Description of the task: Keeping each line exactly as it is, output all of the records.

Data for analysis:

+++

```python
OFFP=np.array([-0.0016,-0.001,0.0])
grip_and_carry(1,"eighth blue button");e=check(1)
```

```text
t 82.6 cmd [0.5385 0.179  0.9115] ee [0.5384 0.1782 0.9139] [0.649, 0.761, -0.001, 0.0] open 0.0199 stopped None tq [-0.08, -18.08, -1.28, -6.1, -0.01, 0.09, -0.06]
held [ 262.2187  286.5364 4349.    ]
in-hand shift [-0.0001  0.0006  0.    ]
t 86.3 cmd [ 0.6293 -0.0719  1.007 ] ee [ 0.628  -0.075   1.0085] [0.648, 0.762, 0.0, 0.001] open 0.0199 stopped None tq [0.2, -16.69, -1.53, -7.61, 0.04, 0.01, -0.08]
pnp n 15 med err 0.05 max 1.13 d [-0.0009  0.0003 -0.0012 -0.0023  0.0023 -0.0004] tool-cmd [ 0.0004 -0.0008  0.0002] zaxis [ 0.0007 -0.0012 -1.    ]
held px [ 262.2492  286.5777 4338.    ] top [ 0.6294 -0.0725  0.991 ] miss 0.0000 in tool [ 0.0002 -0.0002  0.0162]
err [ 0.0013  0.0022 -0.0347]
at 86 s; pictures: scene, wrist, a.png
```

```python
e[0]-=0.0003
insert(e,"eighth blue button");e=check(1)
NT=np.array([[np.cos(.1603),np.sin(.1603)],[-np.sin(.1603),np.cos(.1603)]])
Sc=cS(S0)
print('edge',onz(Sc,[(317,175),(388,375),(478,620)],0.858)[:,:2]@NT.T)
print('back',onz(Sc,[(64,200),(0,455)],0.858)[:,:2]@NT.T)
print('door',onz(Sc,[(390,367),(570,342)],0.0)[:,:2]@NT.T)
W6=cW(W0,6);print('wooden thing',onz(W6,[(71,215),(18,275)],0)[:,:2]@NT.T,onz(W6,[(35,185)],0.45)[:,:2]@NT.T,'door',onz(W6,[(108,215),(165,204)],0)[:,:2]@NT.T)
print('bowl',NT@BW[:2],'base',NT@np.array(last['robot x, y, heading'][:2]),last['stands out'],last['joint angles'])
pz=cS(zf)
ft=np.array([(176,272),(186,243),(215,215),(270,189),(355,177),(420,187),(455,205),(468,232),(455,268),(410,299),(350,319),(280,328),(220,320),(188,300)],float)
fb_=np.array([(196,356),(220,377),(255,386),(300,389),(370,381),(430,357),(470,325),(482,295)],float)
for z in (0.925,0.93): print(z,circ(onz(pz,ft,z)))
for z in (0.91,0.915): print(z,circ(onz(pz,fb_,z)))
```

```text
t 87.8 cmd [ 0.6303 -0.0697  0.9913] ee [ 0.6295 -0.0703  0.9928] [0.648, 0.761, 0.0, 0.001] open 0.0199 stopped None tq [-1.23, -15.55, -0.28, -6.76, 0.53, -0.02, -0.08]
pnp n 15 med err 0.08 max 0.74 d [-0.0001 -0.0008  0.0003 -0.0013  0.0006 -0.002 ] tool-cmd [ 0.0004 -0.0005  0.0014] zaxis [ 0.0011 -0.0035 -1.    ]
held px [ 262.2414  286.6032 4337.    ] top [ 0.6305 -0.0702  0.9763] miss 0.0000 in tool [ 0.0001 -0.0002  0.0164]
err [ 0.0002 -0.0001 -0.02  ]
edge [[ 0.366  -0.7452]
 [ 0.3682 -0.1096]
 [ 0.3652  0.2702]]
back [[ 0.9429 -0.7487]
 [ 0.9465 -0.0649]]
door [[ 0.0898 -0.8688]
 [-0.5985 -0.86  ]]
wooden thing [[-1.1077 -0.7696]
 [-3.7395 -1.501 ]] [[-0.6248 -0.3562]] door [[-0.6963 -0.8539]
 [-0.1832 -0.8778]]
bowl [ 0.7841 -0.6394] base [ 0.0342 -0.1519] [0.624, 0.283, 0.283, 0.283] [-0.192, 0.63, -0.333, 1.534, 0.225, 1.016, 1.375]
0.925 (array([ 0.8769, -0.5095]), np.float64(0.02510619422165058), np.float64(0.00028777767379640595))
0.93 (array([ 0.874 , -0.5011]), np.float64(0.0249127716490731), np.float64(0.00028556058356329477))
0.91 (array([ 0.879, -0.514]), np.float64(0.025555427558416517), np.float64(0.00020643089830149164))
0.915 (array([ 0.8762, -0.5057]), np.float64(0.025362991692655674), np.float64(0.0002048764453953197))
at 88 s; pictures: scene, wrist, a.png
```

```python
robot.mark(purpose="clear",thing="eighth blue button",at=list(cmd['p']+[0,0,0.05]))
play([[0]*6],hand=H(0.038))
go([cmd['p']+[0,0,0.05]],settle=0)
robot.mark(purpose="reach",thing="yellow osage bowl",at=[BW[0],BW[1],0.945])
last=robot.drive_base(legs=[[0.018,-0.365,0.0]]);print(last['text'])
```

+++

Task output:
```python
OFFP=np.array([-0.0016,-0.001,0.0])
grip_and_carry(1,"eighth blue button");e=check(1)
```

```text
t 82.6 cmd [0.5385 0.179  0.9115] ee [0.5384 0.1782 0.9139] [0.649, 0.761, -0.001, 0.0] open 0.0199 stopped None tq [-0.08, -18.08, -1.28, -6.1, -0.01, 0.09, -0.06]
held [ 262.2187  286.5364 4349.    ]
in-hand shift [-0.0001  0.0006  0.    ]
t 86.3 cmd [ 0.6293 -0.0719  1.007 ] ee [ 0.628  -0.075   1.0085] [0.648, 0.762, 0.0, 0.001] open 0.0199 stopped None tq [0.2, -16.69, -1.53, -7.61, 0.04, 0.01, -0.08]
pnp n 15 med err 0.05 max 1.13 d [-0.0009  0.0003 -0.0012 -0.0023  0.0023 -0.0004] tool-cmd [ 0.0004 -0.0008  0.0002] zaxis [ 0.0007 -0.0012 -1.    ]
held px [ 262.2492  286.5777 4338.    ] top [ 0.6294 -0.0725  0.991 ] miss 0.0000 in tool [ 0.0002 -0.0002  0.0162]
err [ 0.0013  0.0022 -0.0347]
at 86 s; pictures: scene, wrist, a.png
```

```python
e[0]-=0.0003
insert(e,"eighth blue button");e=check(1)
NT=np.array([[np.cos(.1603),np.sin(.1603)],[-np.sin(.1603),np.cos(.1603)]])
Sc=cS(S0)
print('edge',onz(Sc,[(317,175),(388,375),(478,620)],0.858)[:,:2]@NT.T)
print('back',onz(Sc,[(64,200),(0,455)],0.858)[:,:2]@NT.T)
print('door',onz(Sc,[(390,367),(570,342)],0.0)[:,:2]@NT.T)
W6=cW(W0,6);print('wooden thing',onz(W6,[(71,215),(18,275)],0)[:,:2]@NT.T,onz(W6,[(35,185)],0.45)[:,:2]@NT.T,'door',onz(W6,[(108,215),(165,204)],0)[:,:2]@NT.T)
print('bowl',NT@BW[:2],'base',NT@np.array(last['robot x, y, heading'][:2]),last['stands out'],last['joint angles'])
pz=cS(zf)
ft=np.array([(176,272),(186,243),(215,215),(270,189),(355,177),(420,187),(455,205),(468,232),(455,268),(410,299),(350,319),(280,328),(220,320),(188,300)],float)
fb_=np.array([(196,356),(220,377),(255,386),(300,389),(370,381),(430,357),(470,325),(482,295)],float)
for z in (0.925,0.93): print(z,circ(onz(pz,ft,z)))
for z in (0.91,0.915): print(z,circ(onz(pz,fb_,z)))
```

```text
t 87.8 cmd [ 0.6303 -0.0697  0.9913] ee [ 0.6295 -0.0703  0.9928] [0.648, 0.761, 0.0, 0.001] open 0.0199 stopped None tq [-1.23, -15.55, -0.28, -6.76, 0.53, -0.02, -0.08]
pnp n 15 med err 0.08 max 0.74 d [-0.0001 -0.0008  0.0003 -0.0013  0.0006 -0.002 ] tool-cmd [ 0.0004 -0.0005  0.0014] zaxis [ 0.0011 -0.0035 -1.    ]
held px [ 262.2414  286.6032 4337.    ] top [ 0.6305 -0.0702  0.9763] miss 0.0000 in tool [ 0.0001 -0.0002  0.0164]
err [ 0.0002 -0.0001 -0.02  ]
edge [[ 0.366  -0.7452]
 [ 0.3682 -0.1096]
 [ 0.3652  0.2702]]
back [[ 0.9429 -0.7487]
 [ 0.9465 -0.0649]]
door [[ 0.0898 -0.8688]
 [-0.5985 -0.86  ]]
wooden thing [[-1.1077 -0.7696]
 [-3.7395 -1.501 ]] [[-0.6248 -0.3562]] door [[-0.6963 -0.8539]
 [-0.1832 -0.8778]]
bowl [ 0.7841 -0.6394] base [ 0.0342 -0.1519] [0.624, 0.283, 0.283, 0.283] [-0.192, 0.63, -0.333, 1.534, 0.225, 1.016, 1.375]
0.925 (array([ 0.8769, -0.5095]), np.float64(0.02510619422165058), np.float64(0.00028777767379640595))
0.93 (array([ 0.874 , -0.5011]), np.float64(0.0249127716490731), np.float64(0.00028556058356329477))
0.91 (array([ 0.879, -0.514]), np.float64(0.025555427558416517), np.float64(0.00020643089830149164))
0.915 (array([ 0.8762, -0.5057]), np.float64(0.025362991692655674), np.float64(0.0002048764453953197))
at 88 s; pictures: scene, wrist, a.png
```

```python
robot.mark(purpose="clear",thing="eighth blue button",at=list(cmd['p']+[0,0,0.05]))
play([[0]*6],hand=H(0.038))
go([cmd['p']+[0,0,0.05]],settle=0)
robot.mark(purpose="reach",thing="yellow osage bowl",at=[BW[0],BW[1],0.945])
last=robot.drive_base(legs=[[0.018,-0.365,0.0]]);print(last['text'])
```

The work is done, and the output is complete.